I sit silently and listen, picking at the burger the waitress dropped off a few minutes prior. The thoughts inside my head won't quit, the thoughts telling me that I can't just sit back and let them be alone, to go through this alone. But the conversation never circles back, leaving a lot left unsaid. Instead, the only answers I get are a promise on my mom's part to fill me when she goes back to the doctor in a few days mixed with her goodbye.
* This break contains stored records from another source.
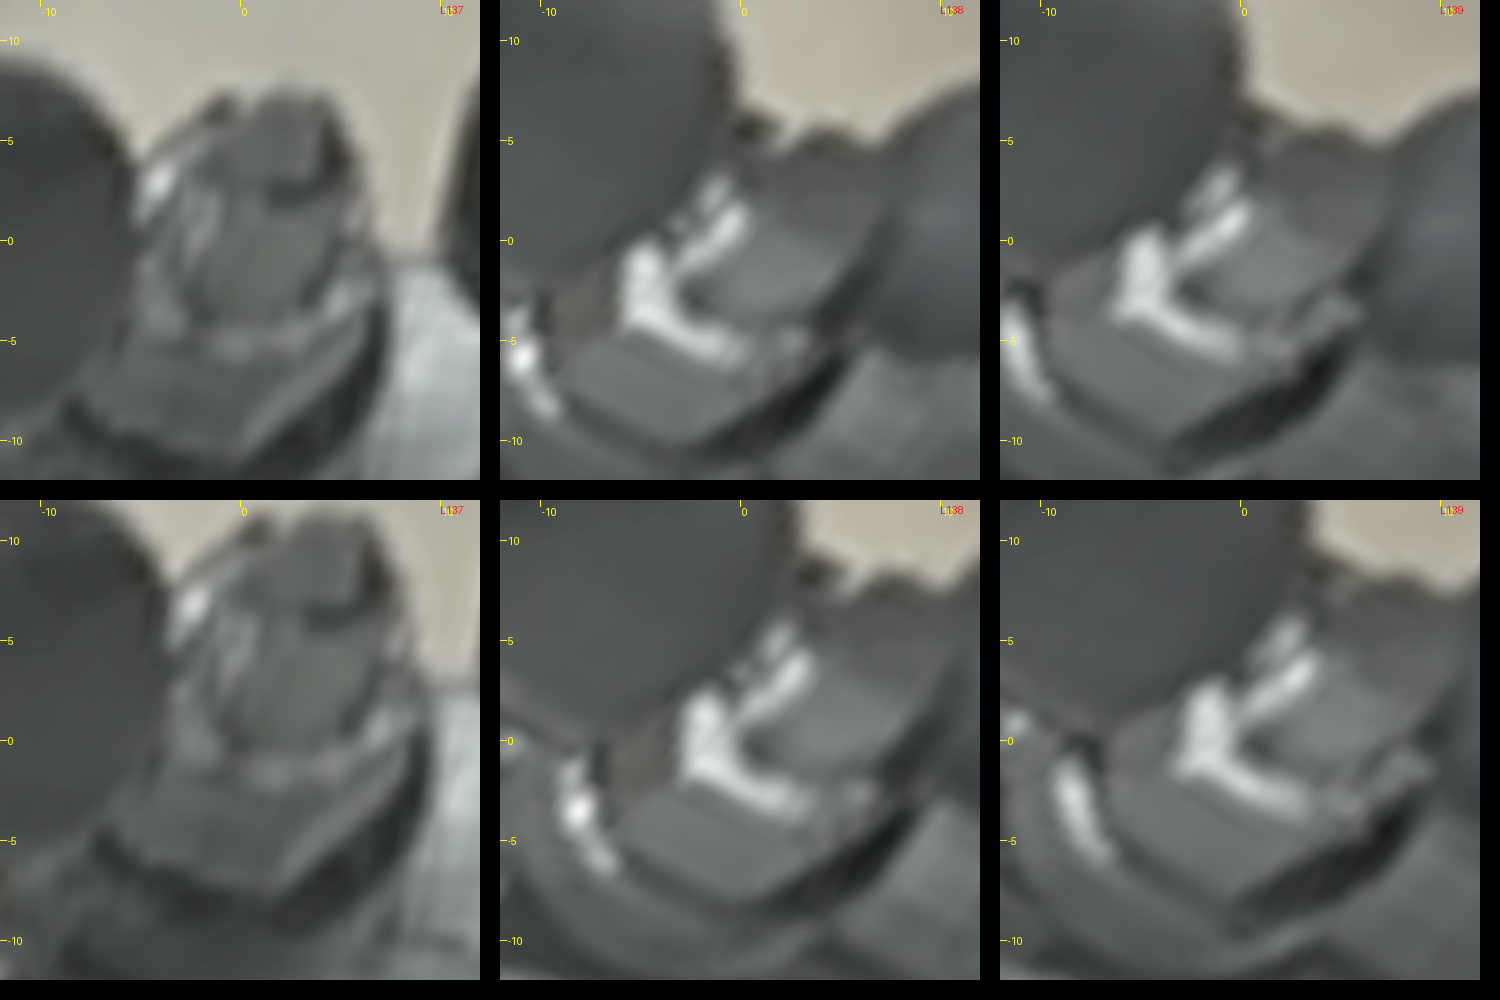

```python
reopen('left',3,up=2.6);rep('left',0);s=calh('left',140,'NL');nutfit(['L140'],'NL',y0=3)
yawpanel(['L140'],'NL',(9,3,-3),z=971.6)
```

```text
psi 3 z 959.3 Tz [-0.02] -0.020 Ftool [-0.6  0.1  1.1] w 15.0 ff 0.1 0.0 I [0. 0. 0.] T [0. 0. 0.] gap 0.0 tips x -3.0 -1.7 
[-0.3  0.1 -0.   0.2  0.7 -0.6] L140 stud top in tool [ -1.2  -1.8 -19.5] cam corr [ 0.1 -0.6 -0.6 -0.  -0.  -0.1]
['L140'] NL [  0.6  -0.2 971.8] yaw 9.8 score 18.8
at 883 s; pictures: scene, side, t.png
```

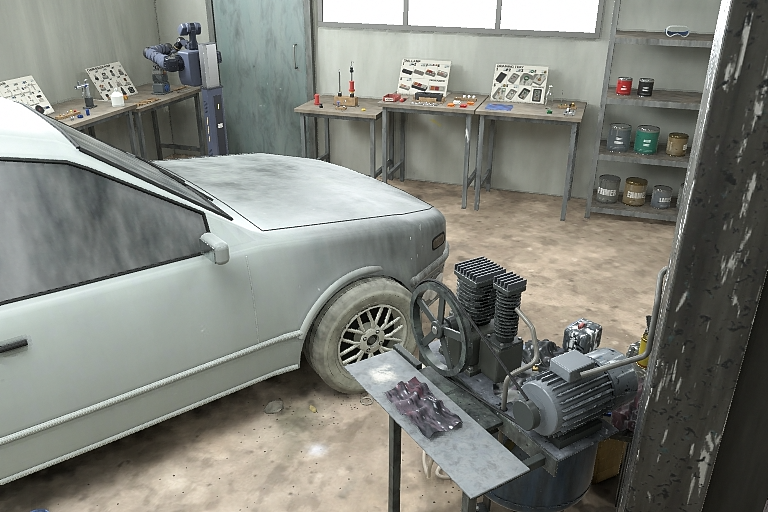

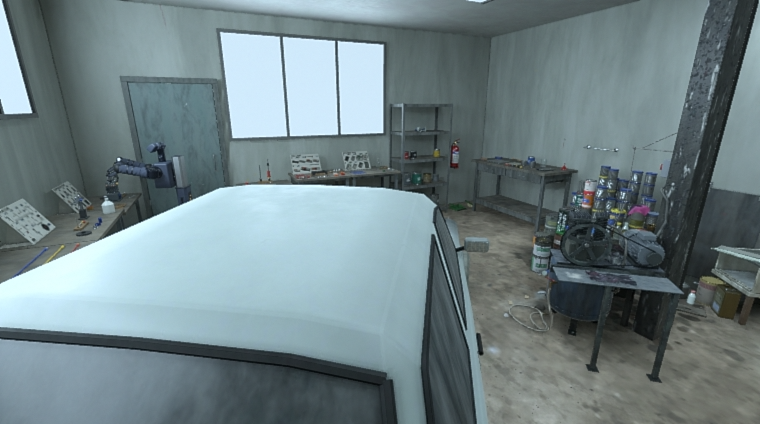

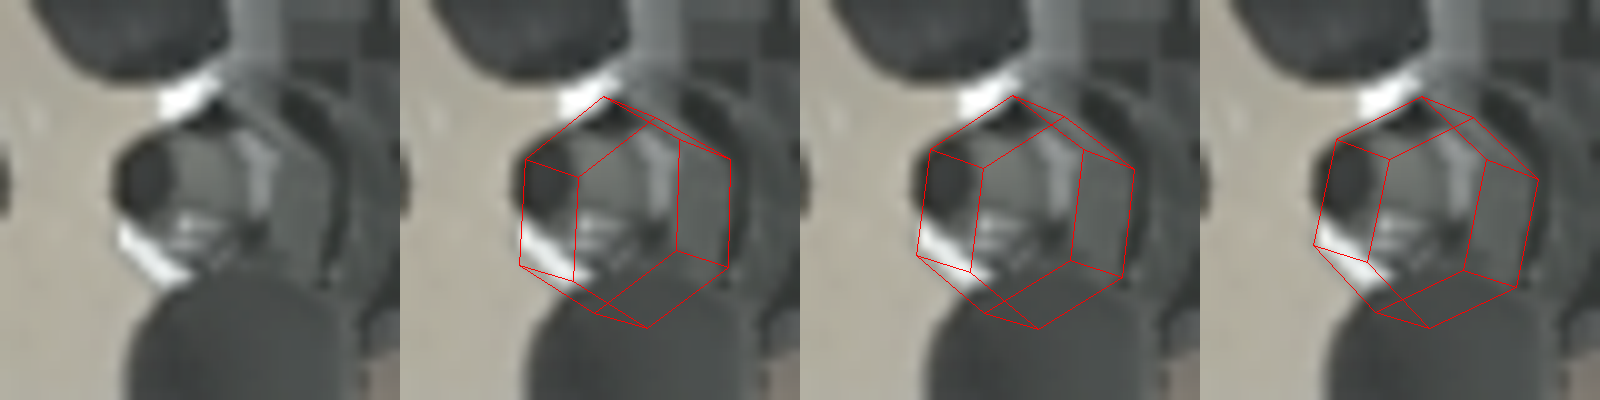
I swipe to my message to check the five that I missed while on the call. Mostly from the group text I share with my roommates. Each one has some sort of emoji like a peach, a pill, a devil. Or if you're just a dumbass like Anderson, something a little more cryptic that makes no sense to anyone in the thread. This time he has sent a bed, a running man, a dancing man, and then a knife. Regardless, I ignore them. Instead, I open a different message thread and search for my own release. Something to take me away from the shit I just learned. I send my message and Sadie replies almost instantly. A thumbs up is all it takes for me to be on my way to her place.